MF Global bust erodes trust in brokerages

NEW YORK,  (Reuters) – Almost two weeks after the  bankruptcy of commodities firm MF Global, customers at rival  firms are all asking the same question: How safe is my money?

MF Global’s collapse is confronting clients across the  industry with the harsh truth that while their accounts may be  termed “segregated” that does not mean they are off-limits from  trouble at a commodity futures firm, much less backstopped by  any government insurance fund.

MF Global revealed to regulators during its Oct. 31  bankruptcy that it was short perhaps $600 million in customer  funds – money which the firm was supposed to keep in  “segregated” accounts maintained under a raft of laws and  regulations.

The concerns among investors have reached such a pitch that  futures exchange operator CME Group announced late Friday that  it will provide a guarantee for $300 million of the missing  money in the MF Global case.

“I’ve lost a good deal of money already over this. Now I’m  a big boy who should have known better, with over 25 years  experience in the futures industry, but what they were doing  with client funds is to me outrageous,” said Stuart McClellan,  an independent trader from Norfolk in the United Kingdom, who  previously worked for Schroders in London.

McClellan has more than $110,000 tied up in MF Global,  which he doesn’t know if he will get back.

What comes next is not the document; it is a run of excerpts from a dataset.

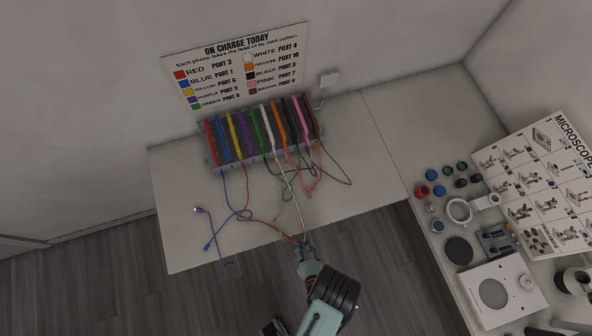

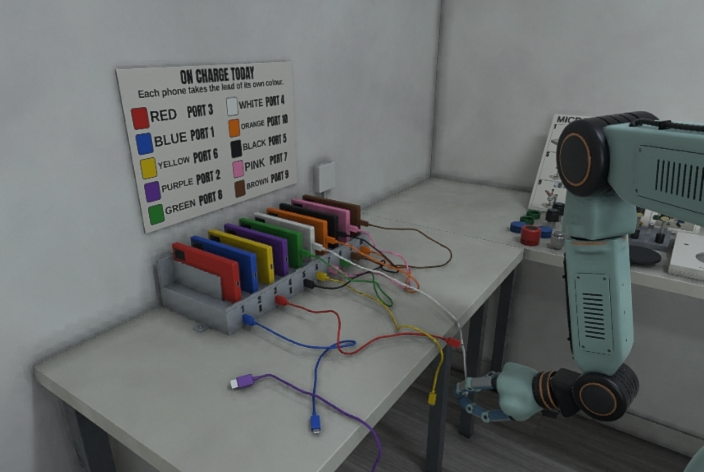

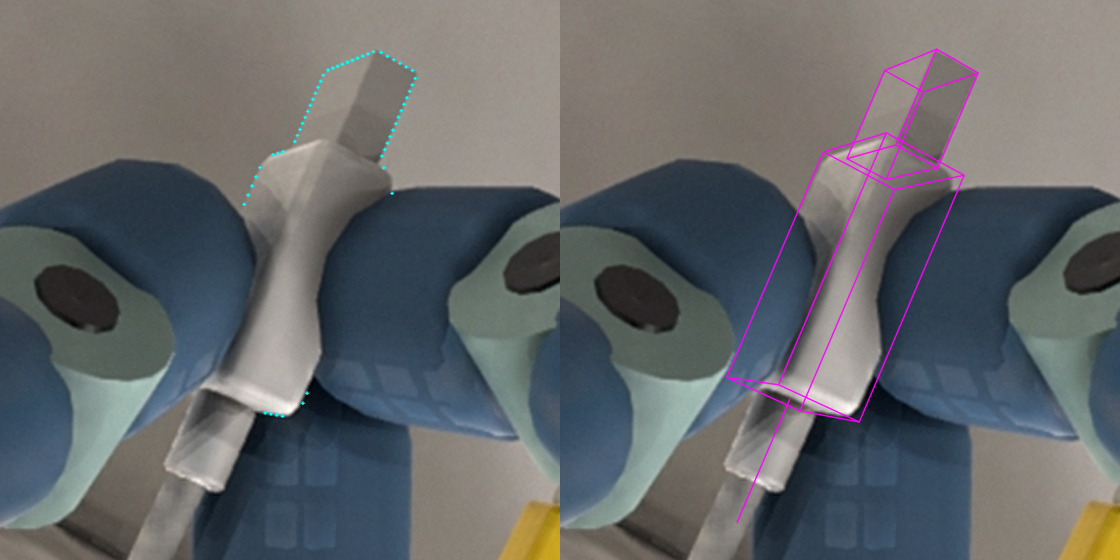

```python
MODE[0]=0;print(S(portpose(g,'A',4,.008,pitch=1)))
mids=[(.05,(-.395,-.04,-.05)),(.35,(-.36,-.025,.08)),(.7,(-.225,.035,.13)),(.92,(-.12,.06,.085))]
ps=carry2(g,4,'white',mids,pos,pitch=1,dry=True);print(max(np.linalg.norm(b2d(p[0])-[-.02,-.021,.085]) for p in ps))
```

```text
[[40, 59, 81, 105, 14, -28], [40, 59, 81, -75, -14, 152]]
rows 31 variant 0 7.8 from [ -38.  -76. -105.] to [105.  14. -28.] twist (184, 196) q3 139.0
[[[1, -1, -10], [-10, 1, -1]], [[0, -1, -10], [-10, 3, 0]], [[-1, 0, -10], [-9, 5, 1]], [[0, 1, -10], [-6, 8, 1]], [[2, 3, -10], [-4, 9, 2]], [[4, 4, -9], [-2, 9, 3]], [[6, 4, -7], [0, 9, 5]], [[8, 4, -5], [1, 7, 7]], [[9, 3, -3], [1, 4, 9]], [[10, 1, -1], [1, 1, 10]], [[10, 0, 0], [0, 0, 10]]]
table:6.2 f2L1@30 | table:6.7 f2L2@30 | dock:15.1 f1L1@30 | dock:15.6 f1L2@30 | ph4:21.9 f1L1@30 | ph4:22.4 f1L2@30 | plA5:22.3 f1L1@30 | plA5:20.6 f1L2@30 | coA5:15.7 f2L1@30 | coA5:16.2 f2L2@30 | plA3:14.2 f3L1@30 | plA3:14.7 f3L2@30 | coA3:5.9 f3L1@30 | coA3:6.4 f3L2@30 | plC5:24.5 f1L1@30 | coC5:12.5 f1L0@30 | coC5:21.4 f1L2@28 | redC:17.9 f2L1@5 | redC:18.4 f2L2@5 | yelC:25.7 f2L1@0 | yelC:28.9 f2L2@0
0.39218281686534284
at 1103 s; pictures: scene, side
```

“Using the excess collateral in clients’ funds to trade is  not illegal, but to my mind it’s immoral. There is a huge  risk,” he said.

Futures commission merchants, as brokers in the industry  are known, have always been allowed, with certain restrictions,  to invest customers’ so-called “excess margin,” or the funds in  their accounts over and above the collateral required to  maintain trades. The brokers then book any profits for  themselves.

Segregation simply means that customer deposits can’t be  mixed with the firm’s own money or used to cover firm expenses.

They must always be available for customers to trade with or  withdraw at a moment’s notice. In other words, customer  segregated money isn’t some big cookie jar for the firm to dip  into when it is short on cash.

“That is what is so shocking about MF Global’s situation,”  said Michael Greenberger, a  former director of the Division of  Trading and Markets at the Commodity Futures Trading Commission  (CFTC) and now a law professor at the University of Maryland.